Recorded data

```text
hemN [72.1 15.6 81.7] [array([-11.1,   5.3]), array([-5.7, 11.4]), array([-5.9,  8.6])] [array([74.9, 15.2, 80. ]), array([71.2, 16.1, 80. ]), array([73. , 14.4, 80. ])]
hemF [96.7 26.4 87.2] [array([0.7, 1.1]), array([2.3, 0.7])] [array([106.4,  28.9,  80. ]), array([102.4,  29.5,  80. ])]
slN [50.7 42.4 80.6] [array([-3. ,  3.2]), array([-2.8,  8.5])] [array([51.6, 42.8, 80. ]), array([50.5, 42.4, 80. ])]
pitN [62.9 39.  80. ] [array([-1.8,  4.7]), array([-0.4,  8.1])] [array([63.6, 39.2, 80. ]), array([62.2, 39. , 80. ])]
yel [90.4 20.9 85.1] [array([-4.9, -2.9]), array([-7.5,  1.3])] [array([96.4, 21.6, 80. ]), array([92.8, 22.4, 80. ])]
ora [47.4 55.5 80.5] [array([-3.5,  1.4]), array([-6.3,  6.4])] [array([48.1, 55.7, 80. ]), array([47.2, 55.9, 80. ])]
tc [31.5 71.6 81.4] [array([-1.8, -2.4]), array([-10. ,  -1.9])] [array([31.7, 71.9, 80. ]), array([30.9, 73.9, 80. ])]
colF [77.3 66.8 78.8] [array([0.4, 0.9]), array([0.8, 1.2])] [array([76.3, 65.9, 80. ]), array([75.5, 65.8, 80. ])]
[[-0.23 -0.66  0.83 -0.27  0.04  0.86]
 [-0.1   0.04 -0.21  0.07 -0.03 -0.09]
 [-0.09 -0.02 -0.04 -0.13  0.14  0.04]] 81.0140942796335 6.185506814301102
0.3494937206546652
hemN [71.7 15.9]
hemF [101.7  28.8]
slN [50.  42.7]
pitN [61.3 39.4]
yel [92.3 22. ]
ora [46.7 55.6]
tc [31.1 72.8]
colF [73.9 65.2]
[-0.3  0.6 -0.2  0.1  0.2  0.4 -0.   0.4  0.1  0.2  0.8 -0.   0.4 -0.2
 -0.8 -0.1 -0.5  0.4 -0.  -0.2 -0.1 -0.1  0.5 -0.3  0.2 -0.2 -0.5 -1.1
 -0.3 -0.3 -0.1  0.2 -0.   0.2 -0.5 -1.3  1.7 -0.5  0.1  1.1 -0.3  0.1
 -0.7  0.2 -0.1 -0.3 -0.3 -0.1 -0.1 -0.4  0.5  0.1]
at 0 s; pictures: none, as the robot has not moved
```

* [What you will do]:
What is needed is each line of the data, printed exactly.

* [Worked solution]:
```text
hemN [72.1 15.6 81.7] [array([-11.1,   5.3]), array([-5.7, 11.4]), array([-5.9,  8.6])] [array([74.9, 15.2, 80. ]), array([71.2, 16.1, 80. ]), array([73. , 14.4, 80. ])]
hemF [96.7 26.4 87.2] [array([0.7, 1.1]), array([2.3, 0.7])] [array([106.4,  28.9,  80. ]), array([102.4,  29.5,  80. ])]
slN [50.7 42.4 80.6] [array([-3. ,  3.2]), array([-2.8,  8.5])] [array([51.6, 42.8, 80. ]), array([50.5, 42.4, 80. ])]
pitN [62.9 39.  80. ] [array([-1.8,  4.7]), array([-0.4,  8.1])] [array([63.6, 39.2, 80. ]), array([62.2, 39. , 80. ])]
yel [90.4 20.9 85.1] [array([-4.9, -2.9]), array([-7.5,  1.3])] [array([96.4, 21.6, 80. ]), array([92.8, 22.4, 80. ])]
ora [47.4 55.5 80.5] [array([-3.5,  1.4]), array([-6.3,  6.4])] [array([48.1, 55.7, 80. ]), array([47.2, 55.9, 80. ])]
tc [31.5 71.6 81.4] [array([-1.8, -2.4]), array([-10. ,  -1.9])] [array([31.7, 71.9, 80. ]), array([30.9, 73.9, 80. ])]
colF [77.3 66.8 78.8] [array([0.4, 0.9]), array([0.8, 1.2])] [array([76.3, 65.9, 80. ]), array([75.5, 65.8, 80. ])]
[[-0.23 -0.66  0.83 -0.27  0.04  0.86]
 [-0.1   0.04 -0.21  0.07 -0.03 -0.09]
 [-0.09 -0.02 -0.04 -0.13  0.14  0.04]] 81.0140942796335 6.185506814301102
0.3494937206546652
hemN [71.7 15.9]
hemF [101.7  28.8]
slN [50.  42.7]
pitN [61.3 39.4]
yel [92.3 22. ]
ora [46.7 55.6]
tc [31.1 72.8]
colF [73.9 65.2]
[-0.3  0.6 -0.2  0.1  0.2  0.4 -0.   0.4  0.1  0.2  0.8 -0.   0.4 -0.2
 -0.8 -0.1 -0.5  0.4 -0.  -0.2 -0.1 -0.1  0.5 -0.3  0.2 -0.2 -0.5 -1.1
 -0.3 -0.3 -0.1  0.2 -0.   0.2 -0.5 -1.3  1.7 -0.5  0.1  1.1 -0.3  0.1
 -0.7  0.2 -0.1 -0.3 -0.3 -0.1 -0.1 -0.4  0.5  0.1]
at 0 s; pictures: none, as the robot has not moved
```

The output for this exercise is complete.